So while India as a postcolonial nation viewed its colonial past as something that cut Indians off from their pre-colonial heritage that could now be reclaimed, Pakistan’s relationship with the colonial past was more ambivalent. Even though they, too, went through the same experiences as their Indian counterparts during the British Raj, it was also during and in large part because of this colonial period that Pakistan came into being as a distinct nation.  This ambivalence is reflected in the Pakistani literature produced in English in the 20th century, a lot of which focuses on the decolonization process only insofar as it informs Partition, its violence and how this large-scale violence immediately complicated the idea of Pakistan as a fresh beginning full of hope and promise. The differences between how the idea of Pakistan was mythologized and sold to its people and the actual contentious historical events that led to its creation provided much material for Pakistani writers, both those writing in Urdu and in English, so much so that the colonial period was overshadowed in the collective imagination of these writers by the immediate, complex issue of articulating what it mean to be Pakistani in the wake of mass migration, displacement and communal violence.

But while the Anglophone Pakistani writers of the 20th century were exploring issues of internal conflict and identity formation, there was at the same time an awareness of Pakistan as being part of a complex network of international connections, and an exploration of how this transnational position shaped Pakistan’s cultural, political and social environments. This was helped in large part due to the diasporic identity of many of these Pakistani writers – many of them dividing their time between Pakistan and the West. This made them more aware of the problems of placing Pakistani literature in a transnational context.

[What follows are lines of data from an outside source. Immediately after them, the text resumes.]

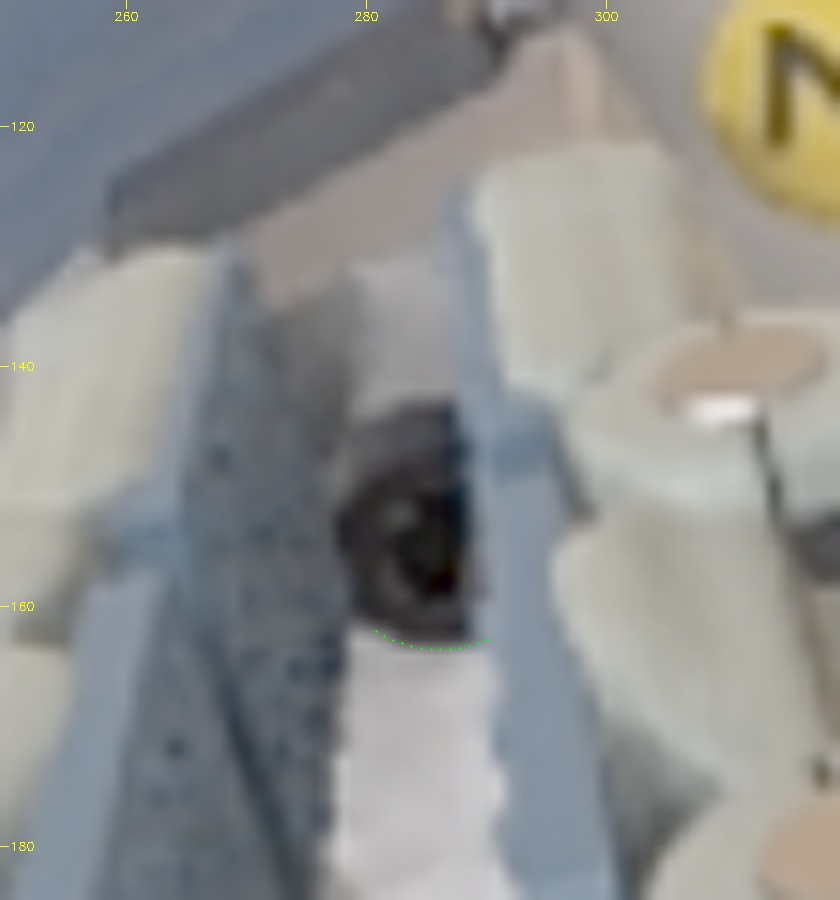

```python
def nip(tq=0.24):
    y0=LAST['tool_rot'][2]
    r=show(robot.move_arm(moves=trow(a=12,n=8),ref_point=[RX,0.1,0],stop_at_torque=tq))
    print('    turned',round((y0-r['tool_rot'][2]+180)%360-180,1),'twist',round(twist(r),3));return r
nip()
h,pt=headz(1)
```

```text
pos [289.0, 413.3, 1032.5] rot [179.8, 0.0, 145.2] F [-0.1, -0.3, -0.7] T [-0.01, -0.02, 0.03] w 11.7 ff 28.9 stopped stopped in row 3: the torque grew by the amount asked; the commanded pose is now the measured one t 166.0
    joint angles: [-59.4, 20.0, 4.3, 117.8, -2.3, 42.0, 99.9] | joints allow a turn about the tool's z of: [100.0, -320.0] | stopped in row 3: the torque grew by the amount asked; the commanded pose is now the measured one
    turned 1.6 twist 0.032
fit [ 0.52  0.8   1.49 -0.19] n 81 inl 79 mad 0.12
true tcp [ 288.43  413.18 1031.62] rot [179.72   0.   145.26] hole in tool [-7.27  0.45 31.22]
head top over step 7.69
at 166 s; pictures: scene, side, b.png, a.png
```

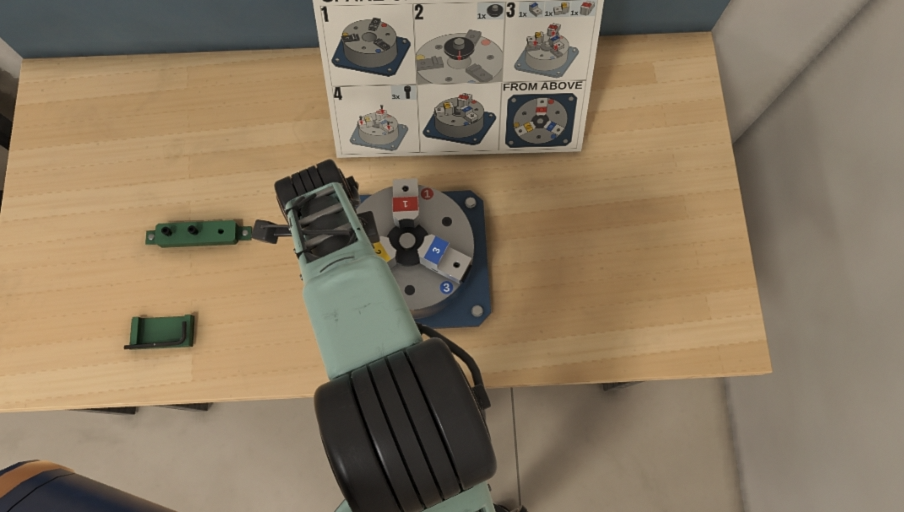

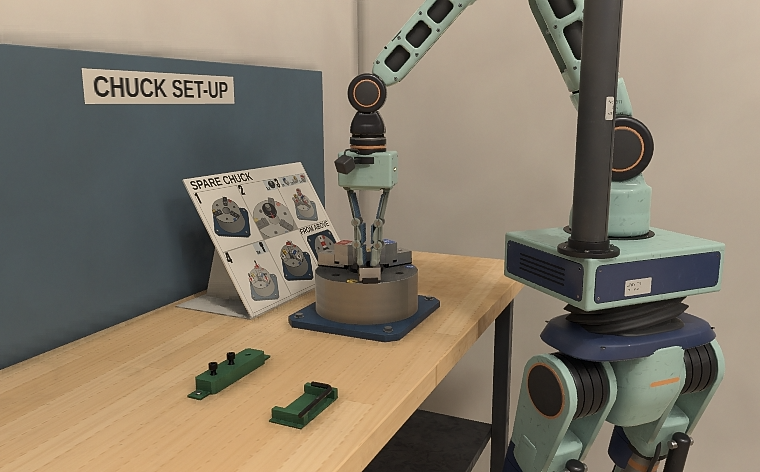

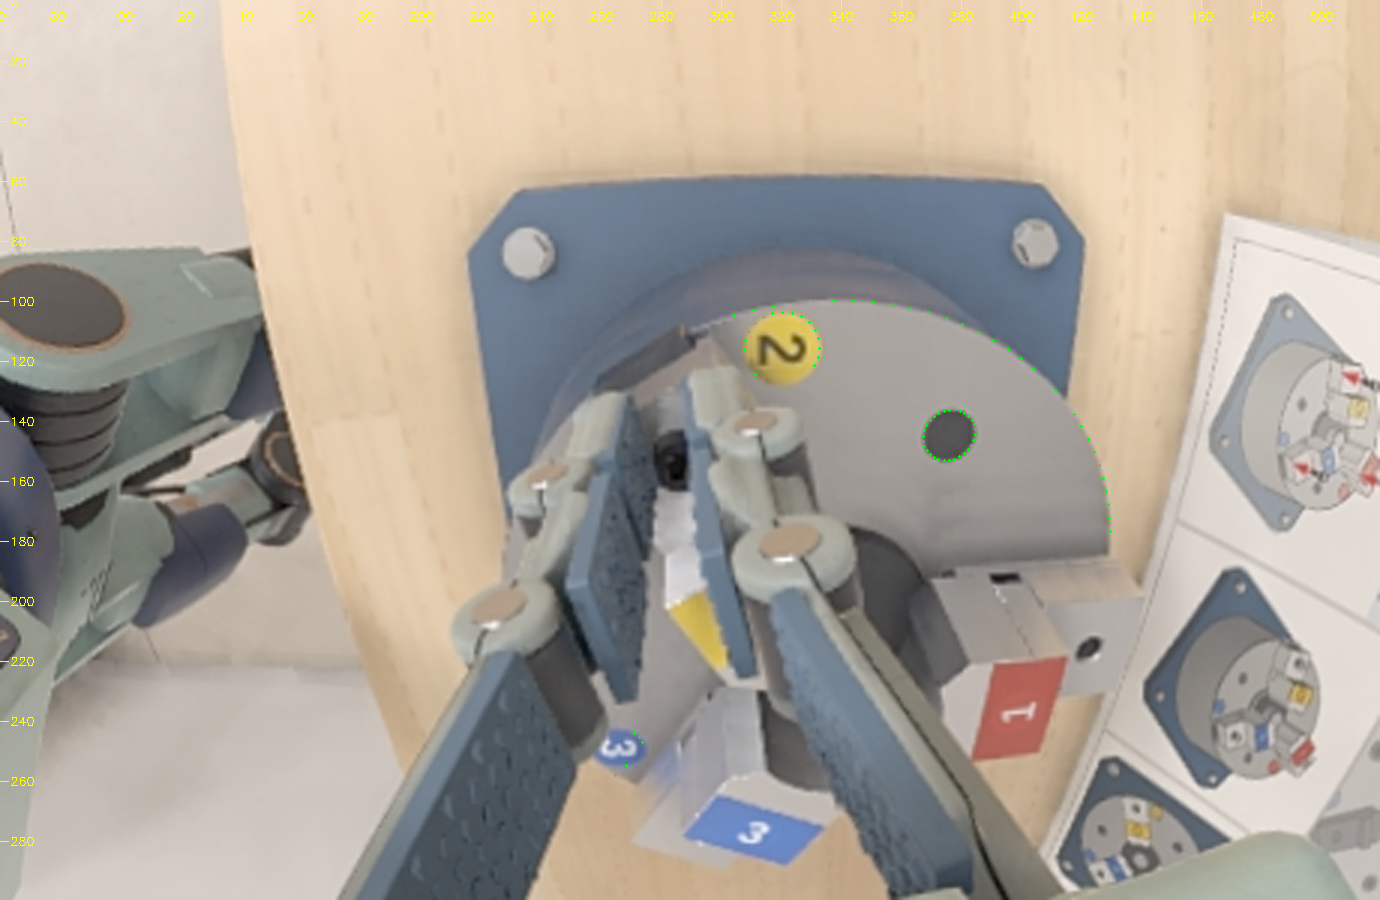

As Pakistan’s position in the geopolitical world grew in the ‘70s and ‘80s during the Afghan-Soviet War, some Anglophone Pakistani writers, particularly those living in the West, took up, to varying degrees, the role of interpreters, a sort of postcolonial or neocolonial version of Homi Bhaba’s “mimic man” – well-versed in Western discourses and forms of knowledge and attempting to explain Pakistan to a Western audience. This became more pronounced at the turn of the century, especially after 9/11, with writers such as Mohsin Hamid and Nadeem Aslam exploring issues of the rise of religious extremism and Pakistan’s ties with Afghanistan in ways that were comprehensible to a Western audience.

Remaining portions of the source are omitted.